Growth Trajectory and Financial Performance
The impact of the Apple Pay integration and the app’s streamlined onboarding process is reflected in the company’s internal metrics. According to the founders, Fomo’s revenue and volume have scaled at an accelerated pace since the close of the Series A in September.
As of late 2024, the company reports the following performance indicators:
- User Base: Over 120,000 onboarded users.
- Daily Trading Volume: Between $20 million and $40 million.
- Daily Revenue: Approximately $150,000.
- Weekly Revenue Growth: Initially, the app saw $150,000 in revenue per week; it now matches that figure daily, representing a seven-fold increase in revenue density over a few months.
The founders estimate they are roughly six months away from their goal of providing comprehensive access to every tradable asset across all major blockchains.
Chronology of Development
The rise of Fomo can be traced through several key milestones:
- Pre-2024: Paul Erlanger and Se Yong Park gain experience in decentralized finance (DeFi) at dYdX, identifying the UX (user experience) gaps in existing trading platforms.
- Early 2024: The founders execute their "200 Angels" fundraising strategy, securing $2 million in initial seed capital from 140 industry insiders.
- May 2024: Fomo officially launches its mobile app to the public.

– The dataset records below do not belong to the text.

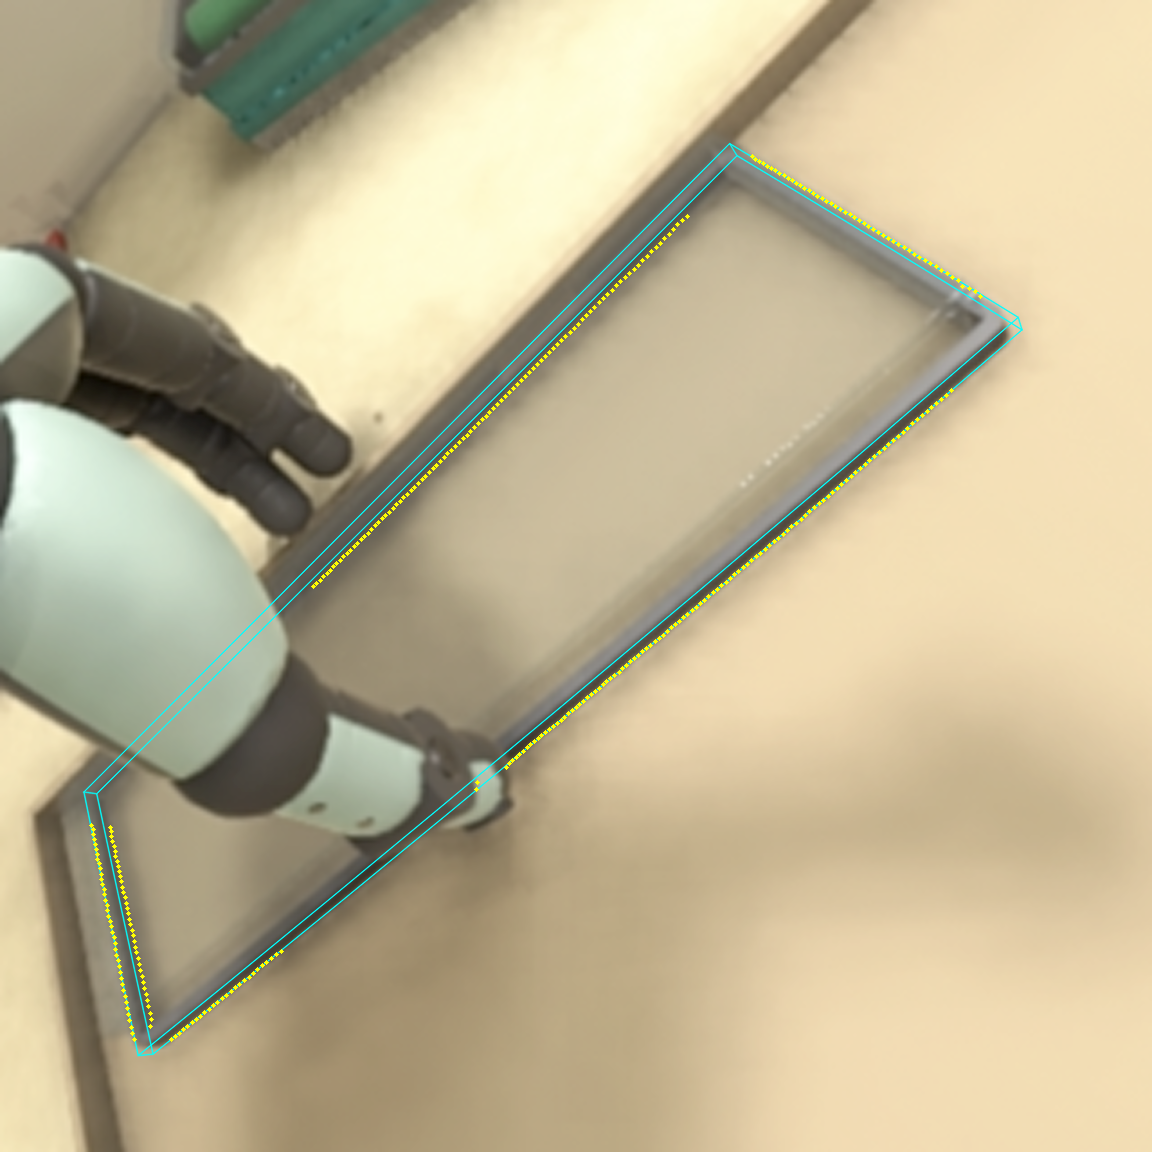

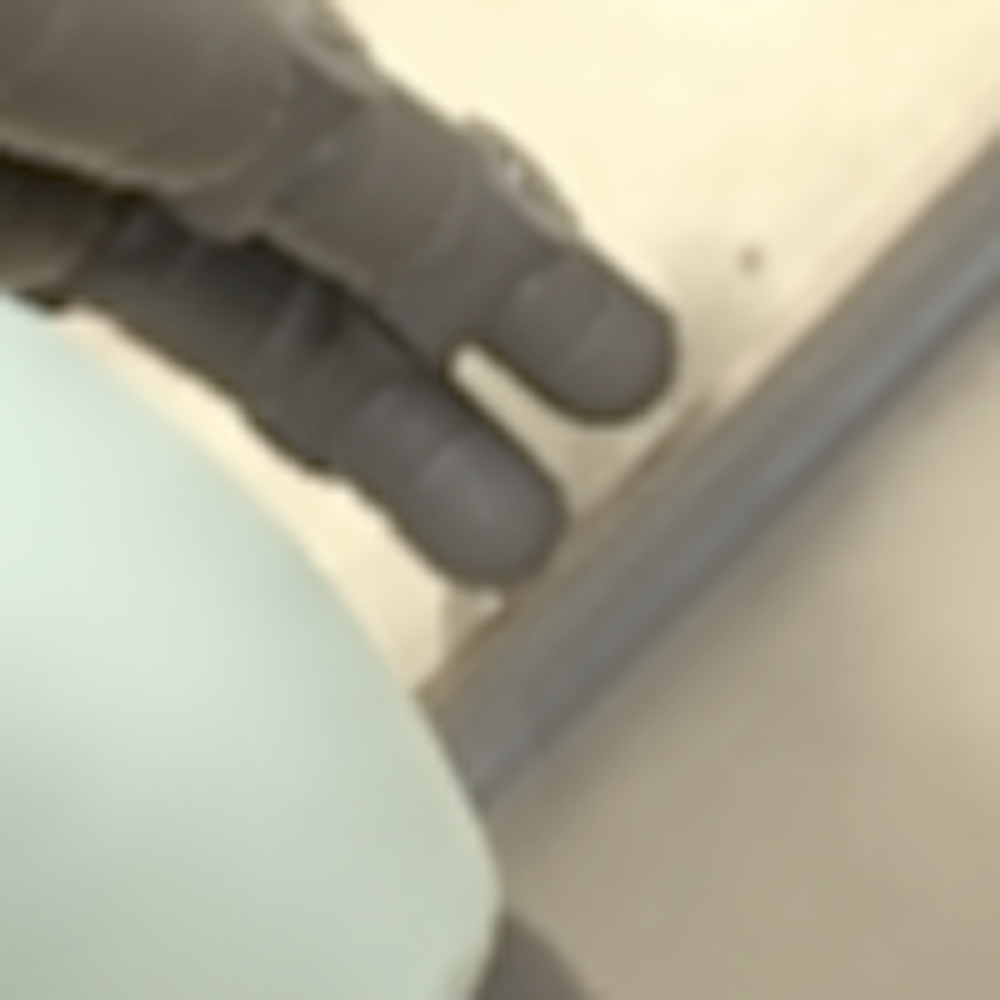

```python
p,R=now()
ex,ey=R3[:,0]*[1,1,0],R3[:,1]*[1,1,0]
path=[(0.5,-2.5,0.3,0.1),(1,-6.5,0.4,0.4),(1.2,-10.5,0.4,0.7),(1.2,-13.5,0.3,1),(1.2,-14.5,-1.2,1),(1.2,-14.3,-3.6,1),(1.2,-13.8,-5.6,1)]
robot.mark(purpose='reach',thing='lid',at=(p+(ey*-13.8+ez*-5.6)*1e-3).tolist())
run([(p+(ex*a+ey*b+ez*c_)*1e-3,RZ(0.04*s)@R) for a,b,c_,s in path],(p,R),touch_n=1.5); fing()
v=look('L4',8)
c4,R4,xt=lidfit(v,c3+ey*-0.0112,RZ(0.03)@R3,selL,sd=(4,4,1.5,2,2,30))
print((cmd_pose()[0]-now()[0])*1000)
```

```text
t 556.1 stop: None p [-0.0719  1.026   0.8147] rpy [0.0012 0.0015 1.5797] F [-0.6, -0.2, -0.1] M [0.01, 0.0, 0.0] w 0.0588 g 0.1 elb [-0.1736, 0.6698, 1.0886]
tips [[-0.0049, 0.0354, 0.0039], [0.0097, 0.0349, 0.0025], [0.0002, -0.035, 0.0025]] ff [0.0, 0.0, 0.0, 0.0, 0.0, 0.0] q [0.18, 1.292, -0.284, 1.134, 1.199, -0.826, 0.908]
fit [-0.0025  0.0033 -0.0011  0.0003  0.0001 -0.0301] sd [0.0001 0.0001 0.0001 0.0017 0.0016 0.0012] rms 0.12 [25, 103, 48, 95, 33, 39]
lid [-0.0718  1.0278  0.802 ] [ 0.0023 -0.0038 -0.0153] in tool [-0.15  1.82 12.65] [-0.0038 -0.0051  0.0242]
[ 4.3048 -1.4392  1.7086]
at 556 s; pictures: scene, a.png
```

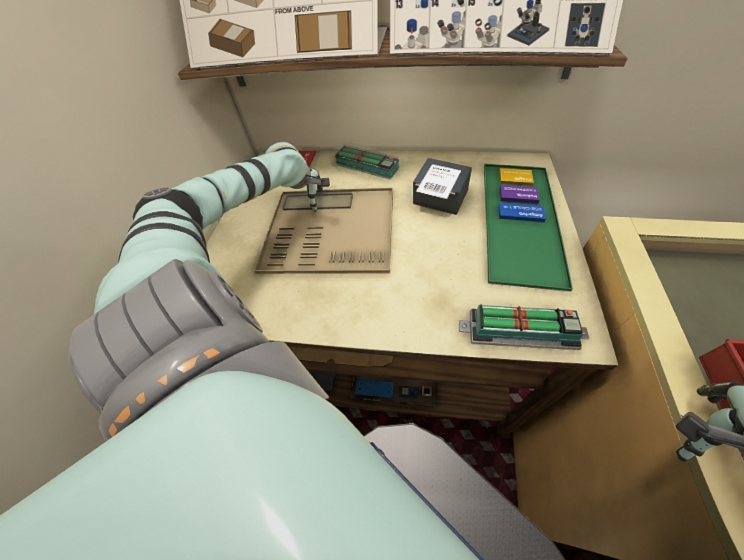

- June 2024: The introduction of Apple Pay support transforms the onboarding funnel, leading to a "massive influx" of retail users.
- September 2024: Fomo closes a $17 million Series A round led by Benchmark.
- Q4 2024: The platform reaches a milestone of $40 million in daily trading volume and expands its asset support across multiple Layer-2 networks.
Broader Market Implications and Future Vision
The success of Fomo highlights a broader trend in the fintech and crypto sectors: the "consumerization" of complex financial instruments. By removing the need for users to understand the underlying blockchain infrastructure, Fomo is competing directly with centralized exchanges like Coinbase and retail brokerages like Robinhood, rather than just other decentralized wallets.
The founders have articulated a vision that extends beyond cryptocurrency. The long-term roadmap for Fomo includes the integration of other asset classes, such as prediction markets and traditional securities like bonds. This would position Fomo as a comprehensive financial dashboard, leveraging the efficiency of blockchain backends while providing a familiar, "Web2" style front-end experience.
Industry analysts suggest that Benchmark’s entry into this specific niche of the crypto market indicates a belief that the "infrastructure era" of crypto—where investment flowed mostly into blockchains and protocols—is giving way to an "application era," where the value lies in the user interface and the ability to aggregate liquidity.
Risks and Challenges
Despite its rapid growth, Fomo faces several hurdles. The decision to absorb gas fees is a significant operational cost that requires high trading volumes to remain sustainable. Furthermore, the regulatory environment for "super apps" that offer access to a wide array of tokens remains complex, particularly in the United States, where the SEC continues to scrutinize the classification of various digital assets. Additionally, as the platform expands into traditional securities and prediction markets, it will encounter a much more stringent set of licensing and compliance requirements.
However, with the backing of Benchmark and a massive network of industry-heavyweight angels, Fomo is well-capitalized to navigate these challenges. The company’s ability to turn a $19 million investment into a platform processing tens of millions of dollars in daily volume suggests that the "frictionless" model is currently what the retail market is demanding. As the firm looks toward 2025, the focus will likely remain on maintaining its growth velocity while expanding its multi-chain capabilities and asset diversity.